Вообще-то, она имела в виду, что не отдаст его на растерзание бешенице. Но получилось… то, что зрело в ней с того самого мига, как он встал на ее защиту перед батюшкиными берсерками.
А она о том и не догадывалась.
24 Преданные
Третий весенний месяц,
перекройная неделя
Огнегорное княжество,
пещера Последнего вздоха
Одолен удрученно запустил когти в пепельные космы, будто пытаясь выцарапать свои скудоумные мозги. Как он не догадался, что Цикута и есть ворожей? Ведь младший княжич Чернобурский еще тогда, в Равноденствие, пытался всех опоить живой водой.
Сначала брата своего старшего, Великого князя, диким сделал бы, кабы Одолен не подоспел. Потом хотел наказать волхвам Тенёты раздавать живую воду за так, как княжий жест «доброй воли». Ежели б Одолен за пару дней до того в Холмогоры не попал, да о порче на живой воде не узнал, вся Сумеречная столица зверьми бы бегала.
И намордники, волю подавляющие, Цикута придумал использовать, как сдерживание бешеных. А зараженные ему еще и благодарны за то были, ведь он измыслил, как им в живых остаться со смертельной болезнью. Благодетель, побери его ламя!
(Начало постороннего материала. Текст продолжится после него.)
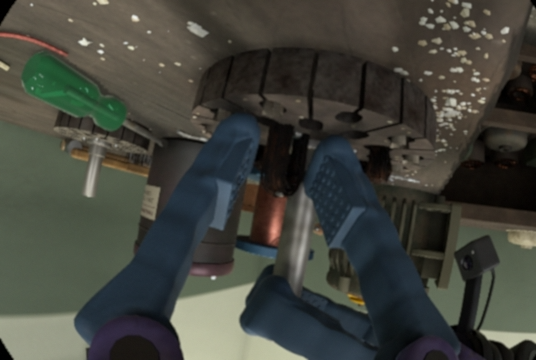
Рядом с волхвом устало опирался на посох Гармала Гуара, занавесив бельма глаз черно-рыже-белыми прядями. В руках он крутил науз, вышитый Червикой, в коем сейчас вся мощь ворожейской порчи была собрана. И без того бледное лицо у Гармалы застыло восковой маской. То ли от прочтенных на ощупь гнусных слов заговора, то ли от каменной крепости науза, который надобно будет ухитриться разбить.
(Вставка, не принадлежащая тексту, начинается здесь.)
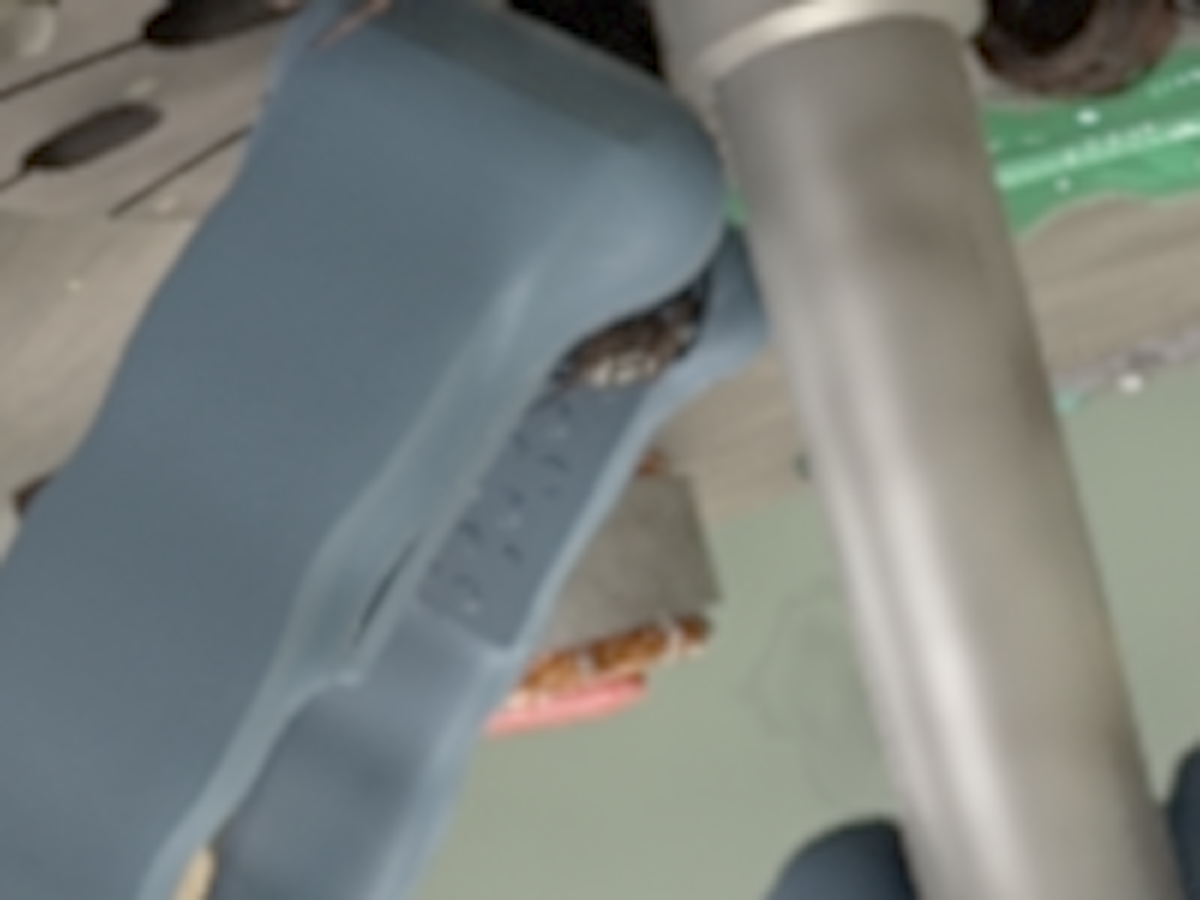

Сама Червика, в пропыленном, покоцанном, криво застегнутом кафтане, приложив ладонь к шраму на щеке, самозабвенно хлестала ближайшую скалу нагайкой, вслух костеря себя за недогадливость. Дескать, зря не вцепилась в глотку несостоявшегося жениха еще тогда, когда он ей этот позорный шрам оставил.
На нее с неприязнью и опаской косился Ганька Коленца. От былого скомороха мало что осталось. Осунувшийся доходяга, он стал походить на мелкого, пугливого грызуна. Непрестанно дергался, ежился, поправлял длинные рукава великоватой рубахи и прятал руки подмышками. А во взгляде к извечному задору, ныне поубавившемуся, примешалась изрядная доля отчаяния. Даром что от страха зубоскалить и скабрезно ерничать он стал пуще прежнего.
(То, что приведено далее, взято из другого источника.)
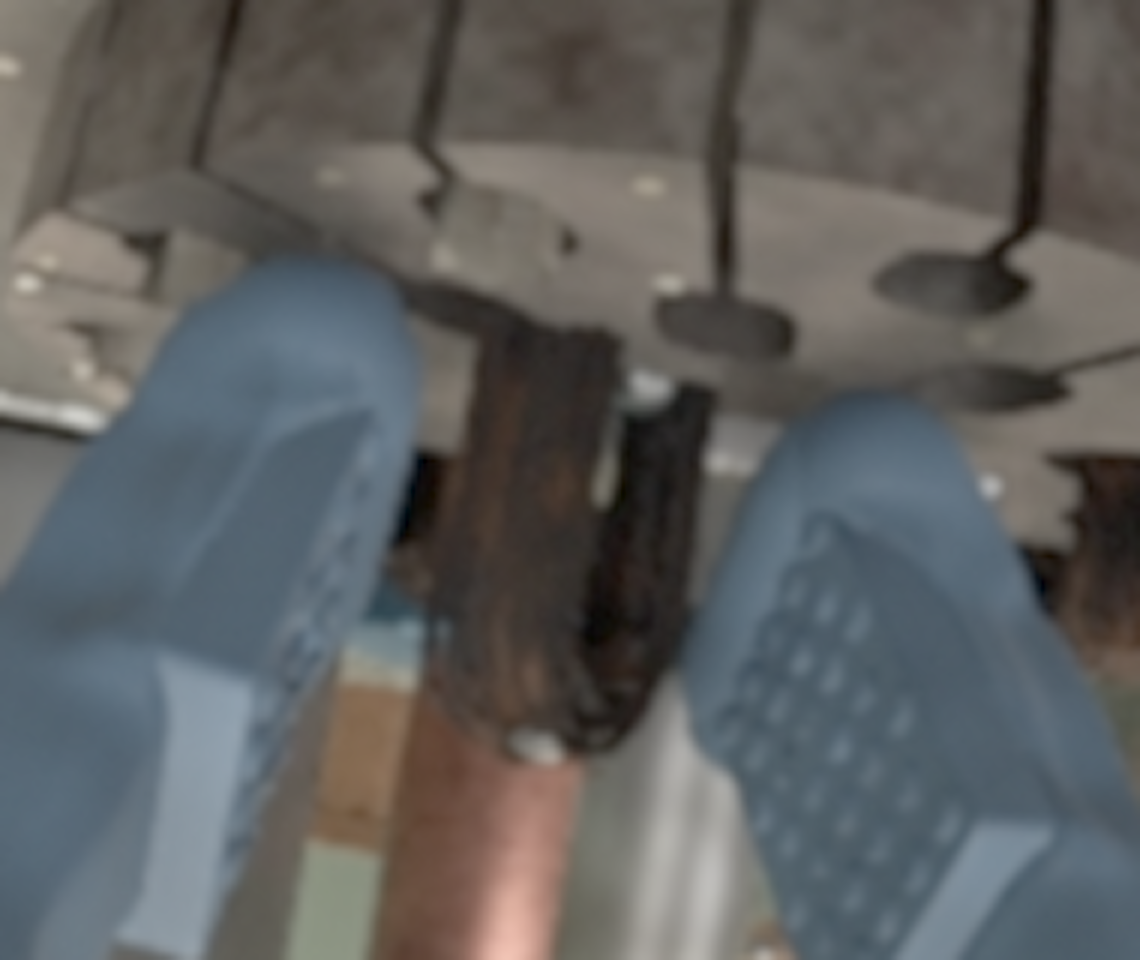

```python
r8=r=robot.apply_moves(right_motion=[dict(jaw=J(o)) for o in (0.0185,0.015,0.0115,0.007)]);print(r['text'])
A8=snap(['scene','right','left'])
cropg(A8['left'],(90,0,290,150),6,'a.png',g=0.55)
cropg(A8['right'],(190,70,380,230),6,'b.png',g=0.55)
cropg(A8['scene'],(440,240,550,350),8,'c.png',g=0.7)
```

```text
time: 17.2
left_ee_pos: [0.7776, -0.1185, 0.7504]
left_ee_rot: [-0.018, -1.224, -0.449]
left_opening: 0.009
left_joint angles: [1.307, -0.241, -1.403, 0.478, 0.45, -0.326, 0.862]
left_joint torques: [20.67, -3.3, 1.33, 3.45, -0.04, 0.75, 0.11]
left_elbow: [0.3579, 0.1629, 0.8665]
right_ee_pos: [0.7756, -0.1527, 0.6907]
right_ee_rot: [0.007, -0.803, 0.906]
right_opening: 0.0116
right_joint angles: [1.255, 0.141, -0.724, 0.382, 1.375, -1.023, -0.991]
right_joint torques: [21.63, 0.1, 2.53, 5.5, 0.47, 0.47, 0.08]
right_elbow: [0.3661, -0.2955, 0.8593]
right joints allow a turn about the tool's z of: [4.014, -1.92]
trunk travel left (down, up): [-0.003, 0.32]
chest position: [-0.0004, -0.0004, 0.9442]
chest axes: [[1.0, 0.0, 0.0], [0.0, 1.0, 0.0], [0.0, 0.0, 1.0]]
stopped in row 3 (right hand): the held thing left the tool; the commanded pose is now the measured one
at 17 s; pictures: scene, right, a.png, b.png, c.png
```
Чуть поодаль поочередно раздавалось волчье рычание и змеиное шипение. Это Бронец с Багулкой делили жабью шкурку. Волхвица Горына-Триглава в замызганном болотной жижей сарафане и душегрейке выглядела ничуть не менее величественно, чем волкодав в кожаном куяке. Может из-за намордника, оплетающего отныне его волевой подбородок.
Привал сделали на уступе перед входом в пещеру Последнего вздоха, что на юго-восточной оконечности Огнедышащих гор. Над головами хищно скалились острые пики сизого базальта, в вышине укрытые шапками снега и облаками. У подножия горы были застелены мхом, цветами алого горицвета и желтушника, качающимися на жарком ветру венчиками сиреневого лука резуна и синих колокольчиков. За склоны цеплялись карликовые березы, липы, лиственницы и сосны.
С уступа открывался вид на горные деревушки с вьющимся из труб ароматным дымком. Южнее раскидывалась степь с холмиками юрт на горизонте и точками всадников-кочевников. Севернее, в горной долине, лоскутами чередовались села, луговые пастбища, возделанные поля и смешанные леса.